Hortensiastruiken die niet onder de vorst hebben geleden, worden zonder snoeien, vaak te groot. Als je deze in de winter terugknipt, dragen ze het daaropvolgende jaar minder bloemen. Deze worden al in het najaar in de bovenste okselknoppen aangelegd. Knip je direct na de bloei oude scheuten weg, dan ontstaan er onder in de struik nieuwe scheuten. Die zijn in de herfst groot genoeg om bloemknoppen aan te leggen.
De meeste heesters hebben voldoende groeikracht om zich te vernieuwen. Ook een ligusterhaag die te groot wordt, kan drastisch worden verjongd door hem diep in te knippen, zodat hij nagenoeg bladloos is. Dit moet niet te laat in het jaar plaatsvinden, zodat de jonge scheuten voldoende afgehard de winter ingaan.
Regelmaat
Coniferen en coniferenhagen mogen niet tot op het kale hout worden teruggeknipt. Meestal lopen ze dan niet meer uit. Een taxushaag vormt hierop een uitzondering. Zorg er daarom voor dat coniferen niet te groot worden. Begin ze al in een jong stadium te scheren, dan worden ze voller en kun je ze vrij lang dezelfde omvang laten behouden.
Hetzelfde geldt voor buxus. Hagen of vormboompjes van buxus worden meestal tweemaal geschoren, in het voorjaar en in de zomer. Knip ze niet later dan half augustus, zodat de nieuwe scheutjes voldoende kunnen afharden. Lavendel loopt ook moeilijk uit op het kale hout. Probeer de struikjes daarom zo veel mogelijk kruidachtig te houden, door ze na de bloei terug te knippen. Hierdoor zullen de scheutjes goed vertakken. Scheer eventueel in het voorjaar nog iets bij, niet te diep, zodat de bloei niet gemist wordt. Lavendel bloeit aan de top van jonge scheuten.

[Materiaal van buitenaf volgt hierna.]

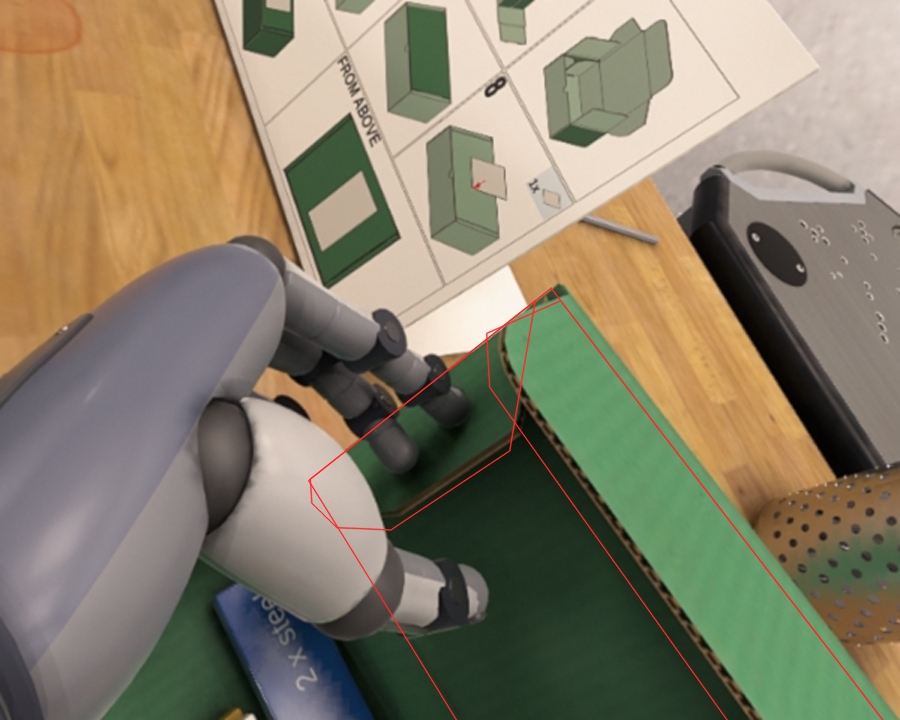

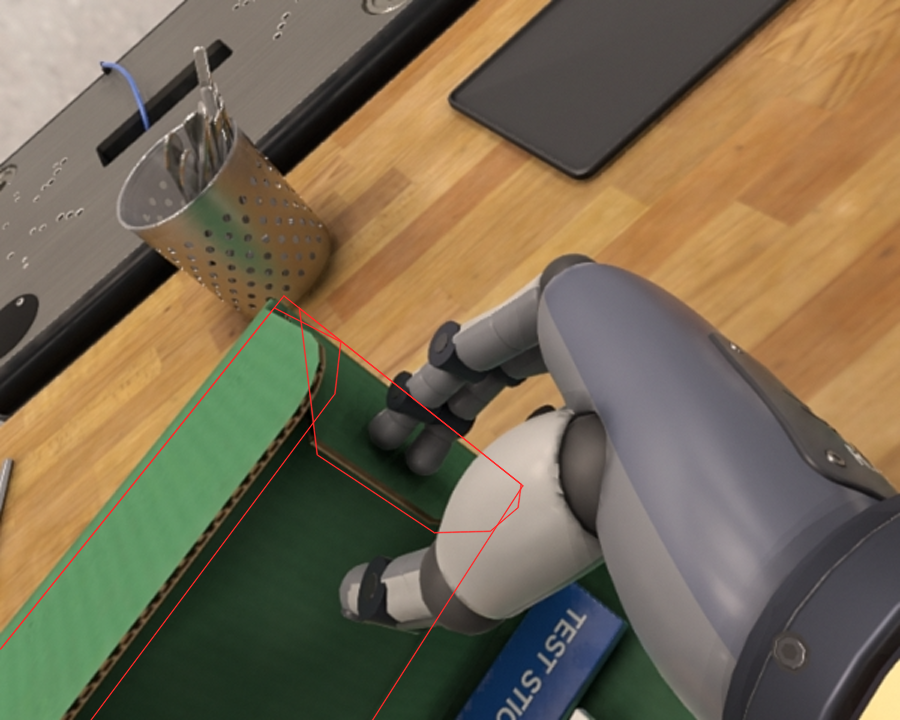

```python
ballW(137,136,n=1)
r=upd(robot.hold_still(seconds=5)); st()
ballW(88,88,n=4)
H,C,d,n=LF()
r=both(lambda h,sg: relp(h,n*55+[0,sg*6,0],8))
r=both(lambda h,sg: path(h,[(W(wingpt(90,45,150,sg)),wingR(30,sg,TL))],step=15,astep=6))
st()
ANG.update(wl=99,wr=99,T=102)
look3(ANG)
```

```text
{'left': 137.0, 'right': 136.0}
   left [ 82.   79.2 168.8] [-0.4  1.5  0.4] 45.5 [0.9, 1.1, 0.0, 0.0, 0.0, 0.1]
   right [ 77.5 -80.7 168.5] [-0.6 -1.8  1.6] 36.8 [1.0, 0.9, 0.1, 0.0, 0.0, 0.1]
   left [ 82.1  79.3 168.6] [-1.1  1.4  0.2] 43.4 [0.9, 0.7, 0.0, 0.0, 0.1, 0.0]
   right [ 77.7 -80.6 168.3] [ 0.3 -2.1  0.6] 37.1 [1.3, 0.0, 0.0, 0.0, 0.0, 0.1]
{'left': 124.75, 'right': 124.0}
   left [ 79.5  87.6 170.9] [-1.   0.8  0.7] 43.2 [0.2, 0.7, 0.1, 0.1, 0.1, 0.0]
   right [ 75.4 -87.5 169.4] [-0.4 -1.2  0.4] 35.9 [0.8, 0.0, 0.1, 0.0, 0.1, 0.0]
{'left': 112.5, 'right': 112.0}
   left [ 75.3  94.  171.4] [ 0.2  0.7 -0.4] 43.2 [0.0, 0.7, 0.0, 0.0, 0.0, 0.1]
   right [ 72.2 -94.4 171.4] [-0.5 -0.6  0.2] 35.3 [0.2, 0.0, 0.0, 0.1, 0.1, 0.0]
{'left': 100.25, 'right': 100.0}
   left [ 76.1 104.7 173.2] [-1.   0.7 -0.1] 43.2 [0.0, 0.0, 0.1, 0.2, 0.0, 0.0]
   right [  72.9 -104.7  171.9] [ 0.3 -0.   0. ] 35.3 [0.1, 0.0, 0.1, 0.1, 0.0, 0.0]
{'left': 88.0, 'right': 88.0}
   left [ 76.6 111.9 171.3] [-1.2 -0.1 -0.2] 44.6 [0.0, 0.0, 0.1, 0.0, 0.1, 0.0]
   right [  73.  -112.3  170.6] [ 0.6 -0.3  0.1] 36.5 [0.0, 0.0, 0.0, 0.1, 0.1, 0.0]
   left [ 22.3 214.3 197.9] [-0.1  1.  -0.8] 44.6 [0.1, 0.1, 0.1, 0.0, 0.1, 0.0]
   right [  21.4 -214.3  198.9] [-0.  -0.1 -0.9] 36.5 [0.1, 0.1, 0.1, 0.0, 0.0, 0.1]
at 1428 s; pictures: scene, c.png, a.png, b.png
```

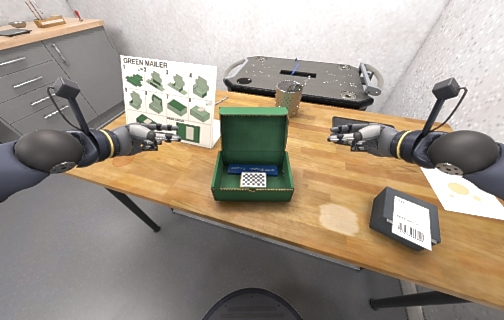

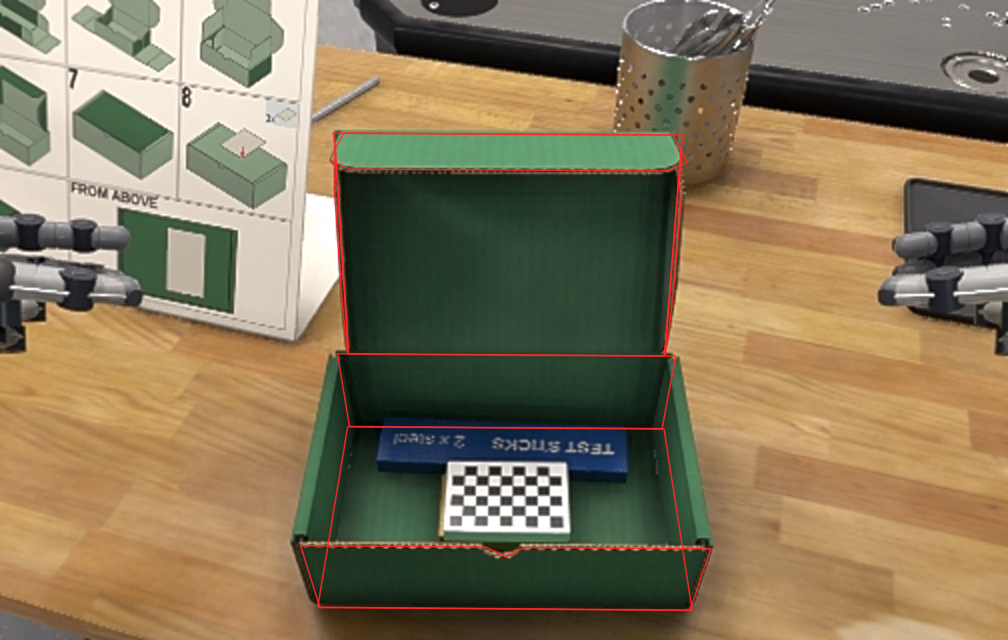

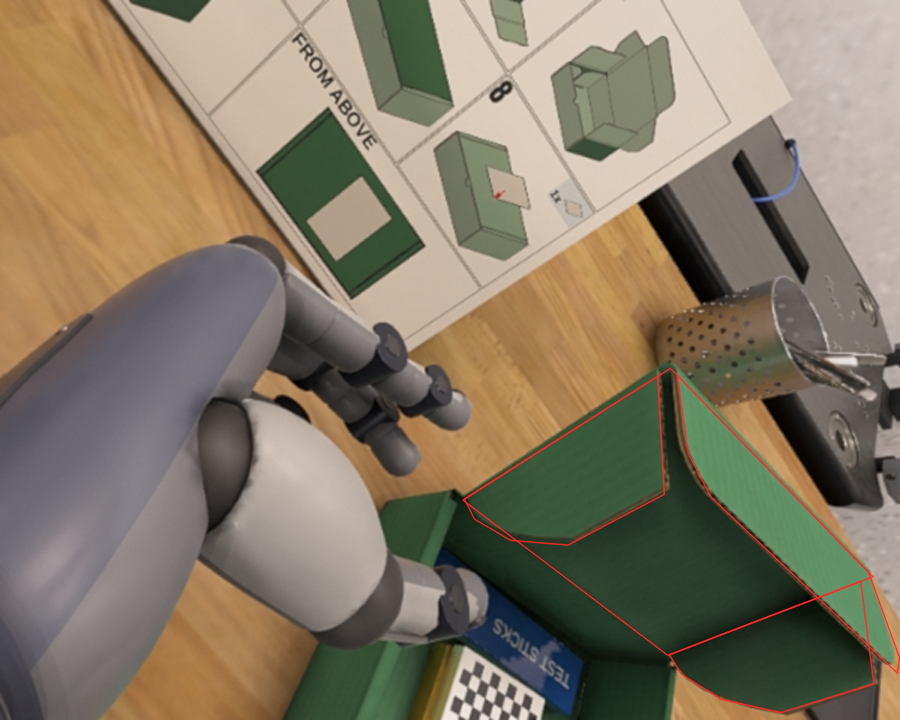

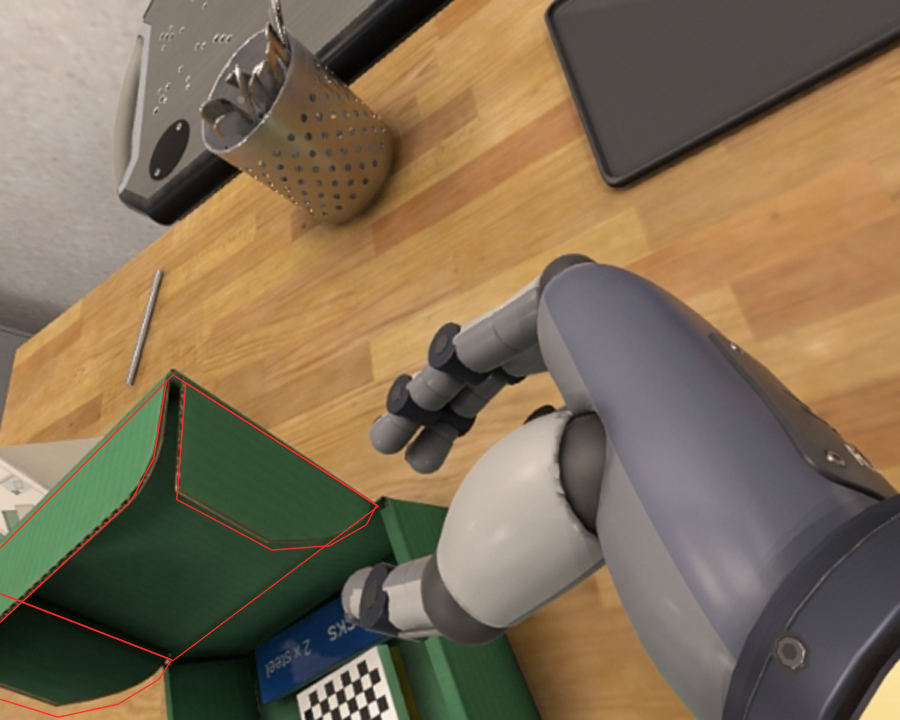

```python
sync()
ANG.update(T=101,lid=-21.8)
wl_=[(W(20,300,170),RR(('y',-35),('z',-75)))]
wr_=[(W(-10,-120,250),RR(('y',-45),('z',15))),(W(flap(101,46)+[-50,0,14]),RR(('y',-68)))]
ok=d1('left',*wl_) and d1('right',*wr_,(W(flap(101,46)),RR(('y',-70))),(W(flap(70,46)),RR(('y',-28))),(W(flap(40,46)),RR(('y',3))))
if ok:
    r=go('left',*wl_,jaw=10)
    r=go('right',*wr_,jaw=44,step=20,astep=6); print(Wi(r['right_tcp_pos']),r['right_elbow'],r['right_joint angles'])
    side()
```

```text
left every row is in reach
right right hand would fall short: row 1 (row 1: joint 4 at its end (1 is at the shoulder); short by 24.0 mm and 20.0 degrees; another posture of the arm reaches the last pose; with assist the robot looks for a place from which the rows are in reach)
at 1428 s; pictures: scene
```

Rozen bloeien meestal in perioden. Knip na de bloei de scheuten terug tot onder de okselknop die nog gebloeid heeft. Wilde scheuten, die soms uit de onderstam afkomstig zijn, moeten zo snel mogelijk worden verwijderen. Niet door ze bij de grond af te knippen, maar op de plek waar ze zijn ontstaan.
Wie bontbladige struiken in de tuin heeft staan, waarin groene scheuten uitgroeien, moet die zo snel mogelijk bij de ontstaansbasis wegknippen. De groene scheuten groeien veel sneller dan de bonte.
Naaldhout en halfhoutige gewassen moeten niet later dan half augustus teruggesnoeid worden om insterven tijdens de winter te voorkomen.
Snoei bij voorkeur bij droog weer, zodat de wonden snel opdrogen en er minder kans is op infectie. Gebruik bovendien een scherp snoeimes, zodat er gladde wondvlakken ontstaan.
Wie jonge coniferen of struiken aanplant, wil ze graag snel groot zien worden, dus geen snoeimes gebruiken. Het is echter nodig om de plant te vormen als hij jong is, dat betaalt zich later uit. Wees daarom niet te voorzichtig. Snoeien stimuleert de hergroei en dat betekent blijven snoeien.
Wildgroei kan in de vrije natuur, maar niet in een tuin met beperkte omvang. Daar blijft snoeien noodzaak. Grijp vooral tijdig in en bepaal van te voren het einddoel.